The UN Security Council also debated the crisis Friday after Arab nations called for the UN to adopt of a resolution condemning the Israeli intervention.
But the United States, Israel’s closest ally, pointed the finger of blame at Syria, where several top Hamas fighters are based “We would not be where we are right now if it were not for Syria’s support and harbouring of terrorists,” US Ambassador John Bolton said.
Bolton pressed Syrian President Bashar Assad to turn over for prosecution Khaled Mishaal, Hamas’ exiled political leader who lives in Damascus and who famously escaped a Mossad attempt on his life in 1997.
“In addition, we call upon Syria to stop financing the terrorists and stop cooperating with other states, such as Iran, which finance terrorists,” Bolton said.
Hamas, blacklisted as a terror group by Israel and the West, has vowed that the “barbaric aggression” by Israel would not topple its administration, which took office in March after shock election win.

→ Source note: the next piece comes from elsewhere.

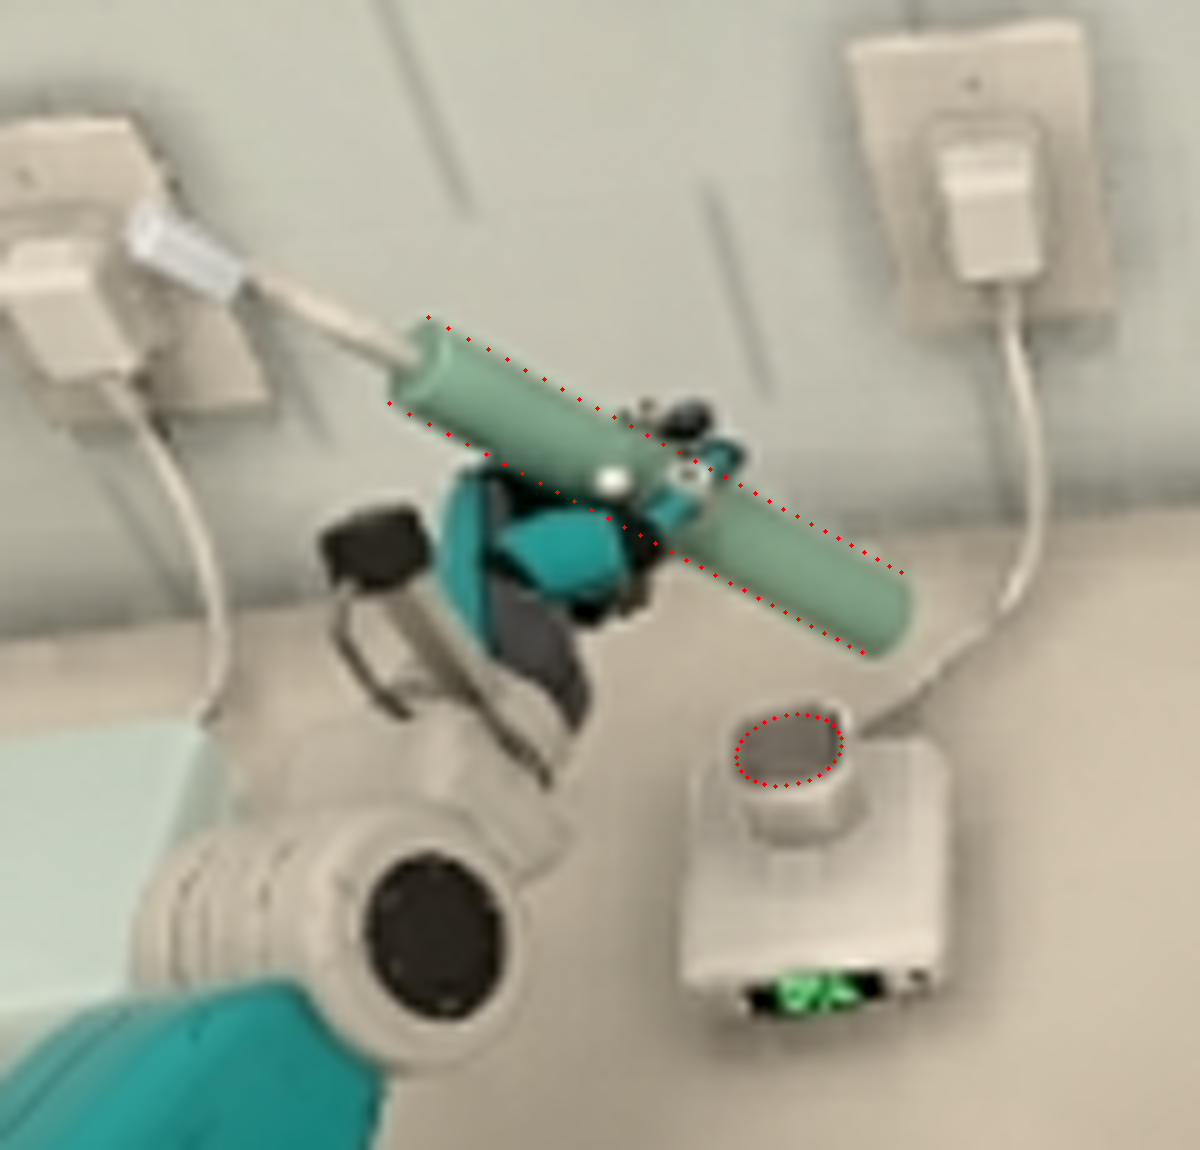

“We are working to end this crisis but the aggression must stop and the siege has to be lifted,” Haniyeh said Friday.
Israel had further ratcheted up the pressure on the Palestinian leadership Friday by revoking the Jerusalem residency rights of a Hamas minister and three MPs, meaning their likely expulsion from the occupied east of the Holy City.
Israeli troops rounded up scores of Hamas members in a massive West Bank sweep the day before, including eight ministers — a third of the Palestinian Cabinet — and 24 MPs.
Many parts of Gaza, already facing a dire humanitarian crisis because of a cut in Western aid since Hamas took office, are without electricity and water because of the Israeli strikes.
The United Nations warned that the Gaza Strip could soon face major shortages despite the Israeli army’s insistence that the territory had “ample” supplies of food and fuel.
Israel’s offensive — and a perceived lack of action by world leaders — has drawn fierce criticism in the Arab world.